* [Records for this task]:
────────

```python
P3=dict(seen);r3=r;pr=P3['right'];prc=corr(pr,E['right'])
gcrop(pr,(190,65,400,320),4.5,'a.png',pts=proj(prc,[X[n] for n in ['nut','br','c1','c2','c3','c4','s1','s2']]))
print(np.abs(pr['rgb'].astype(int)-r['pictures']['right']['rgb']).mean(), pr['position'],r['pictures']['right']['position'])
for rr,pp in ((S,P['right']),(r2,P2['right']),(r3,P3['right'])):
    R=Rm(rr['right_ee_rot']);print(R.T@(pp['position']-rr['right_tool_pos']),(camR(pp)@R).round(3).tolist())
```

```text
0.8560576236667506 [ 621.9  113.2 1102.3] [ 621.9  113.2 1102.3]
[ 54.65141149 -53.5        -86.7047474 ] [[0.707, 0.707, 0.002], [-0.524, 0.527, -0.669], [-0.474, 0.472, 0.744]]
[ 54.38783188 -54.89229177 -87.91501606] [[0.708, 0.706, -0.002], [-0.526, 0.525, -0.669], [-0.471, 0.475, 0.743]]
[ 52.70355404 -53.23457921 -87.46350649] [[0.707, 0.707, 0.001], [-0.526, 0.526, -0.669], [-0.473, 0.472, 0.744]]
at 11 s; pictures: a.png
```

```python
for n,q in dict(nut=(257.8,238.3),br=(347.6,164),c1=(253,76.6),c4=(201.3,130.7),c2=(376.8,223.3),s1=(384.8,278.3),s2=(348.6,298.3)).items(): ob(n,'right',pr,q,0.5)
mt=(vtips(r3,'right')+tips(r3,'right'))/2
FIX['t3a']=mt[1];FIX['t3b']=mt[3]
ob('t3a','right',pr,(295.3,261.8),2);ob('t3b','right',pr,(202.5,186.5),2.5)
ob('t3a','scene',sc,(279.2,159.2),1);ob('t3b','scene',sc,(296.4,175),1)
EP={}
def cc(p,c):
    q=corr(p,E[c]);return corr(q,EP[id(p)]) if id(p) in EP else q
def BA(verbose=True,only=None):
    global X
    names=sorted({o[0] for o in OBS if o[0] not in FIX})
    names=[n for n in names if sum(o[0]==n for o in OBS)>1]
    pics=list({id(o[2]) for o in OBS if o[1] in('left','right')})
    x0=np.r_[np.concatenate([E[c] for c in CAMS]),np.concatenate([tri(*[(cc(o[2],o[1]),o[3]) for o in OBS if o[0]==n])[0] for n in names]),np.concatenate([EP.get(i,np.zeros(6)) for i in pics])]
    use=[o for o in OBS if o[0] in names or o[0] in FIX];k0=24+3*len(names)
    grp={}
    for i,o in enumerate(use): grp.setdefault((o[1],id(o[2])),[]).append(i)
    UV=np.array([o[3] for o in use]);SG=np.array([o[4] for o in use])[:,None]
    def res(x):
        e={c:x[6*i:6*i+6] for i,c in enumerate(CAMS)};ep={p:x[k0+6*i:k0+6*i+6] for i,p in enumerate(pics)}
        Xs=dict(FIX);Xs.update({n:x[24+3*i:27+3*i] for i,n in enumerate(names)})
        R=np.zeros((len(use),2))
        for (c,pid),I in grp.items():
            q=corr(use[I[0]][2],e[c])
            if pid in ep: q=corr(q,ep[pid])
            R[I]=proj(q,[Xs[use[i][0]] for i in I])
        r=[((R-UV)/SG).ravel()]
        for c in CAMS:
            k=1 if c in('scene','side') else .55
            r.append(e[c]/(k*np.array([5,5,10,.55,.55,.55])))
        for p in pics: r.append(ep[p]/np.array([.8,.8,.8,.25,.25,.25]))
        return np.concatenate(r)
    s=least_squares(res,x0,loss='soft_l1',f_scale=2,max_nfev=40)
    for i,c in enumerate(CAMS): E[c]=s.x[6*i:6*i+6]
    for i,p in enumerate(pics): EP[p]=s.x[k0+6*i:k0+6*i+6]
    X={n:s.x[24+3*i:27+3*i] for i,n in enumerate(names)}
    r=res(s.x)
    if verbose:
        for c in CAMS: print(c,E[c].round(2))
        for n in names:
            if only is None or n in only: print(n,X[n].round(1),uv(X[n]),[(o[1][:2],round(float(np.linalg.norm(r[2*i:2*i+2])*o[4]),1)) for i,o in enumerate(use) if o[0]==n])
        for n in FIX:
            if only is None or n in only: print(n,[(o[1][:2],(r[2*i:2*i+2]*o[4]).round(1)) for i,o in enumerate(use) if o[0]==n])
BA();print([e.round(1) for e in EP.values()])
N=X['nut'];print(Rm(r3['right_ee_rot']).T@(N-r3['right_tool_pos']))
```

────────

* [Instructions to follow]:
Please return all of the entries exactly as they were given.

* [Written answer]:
```python
P3=dict(seen);r3=r;pr=P3['right'];prc=corr(pr,E['right'])
gcrop(pr,(190,65,400,320),4.5,'a.png',pts=proj(prc,[X[n] for n in ['nut','br','c1','c2','c3','c4','s1','s2']]))
print(np.abs(pr['rgb'].astype(int)-r['pictures']['right']['rgb']).mean(), pr['position'],r['pictures']['right']['position'])
for rr,pp in ((S,P['right']),(r2,P2['right']),(r3,P3['right'])):
    R=Rm(rr['right_ee_rot']);print(R.T@(pp['position']-rr['right_tool_pos']),(camR(pp)@R).round(3).tolist())
```

```text
0.8560576236667506 [ 621.9  113.2 1102.3] [ 621.9  113.2 1102.3]
[ 54.65141149 -53.5        -86.7047474 ] [[0.707, 0.707, 0.002], [-0.524, 0.527, -0.669], [-0.474, 0.472, 0.744]]
[ 54.38783188 -54.89229177 -87.91501606] [[0.708, 0.706, -0.002], [-0.526, 0.525, -0.669], [-0.471, 0.475, 0.743]]
[ 52.70355404 -53.23457921 -87.46350649] [[0.707, 0.707, 0.001], [-0.526, 0.526, -0.669], [-0.473, 0.472, 0.744]]
at 11 s; pictures: a.png
```

```python
for n,q in dict(nut=(257.8,238.3),br=(347.6,164),c1=(253,76.6),c4=(201.3,130.7),c2=(376.8,223.3),s1=(384.8,278.3),s2=(348.6,298.3)).items(): ob(n,'right',pr,q,0.5)
mt=(vtips(r3,'right')+tips(r3,'right'))/2
FIX['t3a']=mt[1];FIX['t3b']=mt[3]
ob('t3a','right',pr,(295.3,261.8),2);ob('t3b','right',pr,(202.5,186.5),2.5)
ob('t3a','scene',sc,(279.2,159.2),1);ob('t3b','scene',sc,(296.4,175),1)
EP={}
def cc(p,c):
    q=corr(p,E[c]);return corr(q,EP[id(p)]) if id(p) in EP else q
def BA(verbose=True,only=None):
    global X
    names=sorted({o[0] for o in OBS if o[0] not in FIX})
    names=[n for n in names if sum(o[0]==n for o in OBS)>1]
    pics=list({id(o[2]) for o in OBS if o[1] in('left','right')})
    x0=np.r_[np.concatenate([E[c] for c in CAMS]),np.concatenate([tri(*[(cc(o[2],o[1]),o[3]) for o in OBS if o[0]==n])[0] for n in names]),np.concatenate([EP.get(i,np.zeros(6)) for i in pics])]
    use=[o for o in OBS if o[0] in names or o[0] in FIX];k0=24+3*len(names)
    grp={}
    for i,o in enumerate(use): grp.setdefault((o[1],id(o[2])),[]).append(i)
    UV=np.array([o[3] for o in use]);SG=np.array([o[4] for o in use])[:,None]
    def res(x):
        e={c:x[6*i:6*i+6] for i,c in enumerate(CAMS)};ep={p:x[k0+6*i:k0+6*i+6] for i,p in enumerate(pics)}
        Xs=dict(FIX);Xs.update({n:x[24+3*i:27+3*i] for i,n in enumerate(names)})
        R=np.zeros((len(use),2))
        for (c,pid),I in grp.items():
            q=corr(use[I[0]][2],e[c])
            if pid in ep: q=corr(q,ep[pid])
            R[I]=proj(q,[Xs[use[i][0]] for i in I])
        r=[((R-UV)/SG).ravel()]
        for c in CAMS:
            k=1 if c in('scene','side') else .55
            r.append(e[c]/(k*np.array([5,5,10,.55,.55,.55])))
        for p in pics: r.append(ep[p]/np.array([.8,.8,.8,.25,.25,.25]))
        return np.concatenate(r)
    s=least_squares(res,x0,loss='soft_l1',f_scale=2,max_nfev=40)
    for i,c in enumerate(CAMS): E[c]=s.x[6*i:6*i+6]
    for i,p in enumerate(pics): EP[p]=s.x[k0+6*i:k0+6*i+6]
    X={n:s.x[24+3*i:27+3*i] for i,n in enumerate(names)}
    r=res(s.x)
    if verbose:
        for c in CAMS: print(c,E[c].round(2))
        for n in names:
            if only is None or n in only: print(n,X[n].round(1),uv(X[n]),[(o[1][:2],round(float(np.linalg.norm(r[2*i:2*i+2])*o[4]),1)) for i,o in enumerate(use) if o[0]==n])
        for n in FIX:
            if only is None or n in only: print(n,[(o[1][:2],(r[2*i:2*i+2]*o[4]).round(1)) for i,o in enumerate(use) if o[0]==n])
BA();print([e.round(1) for e in EP.values()])
N=X['nut'];print(Rm(r3['right_ee_rot']).T@(N-r3['right_tool_pos']))
```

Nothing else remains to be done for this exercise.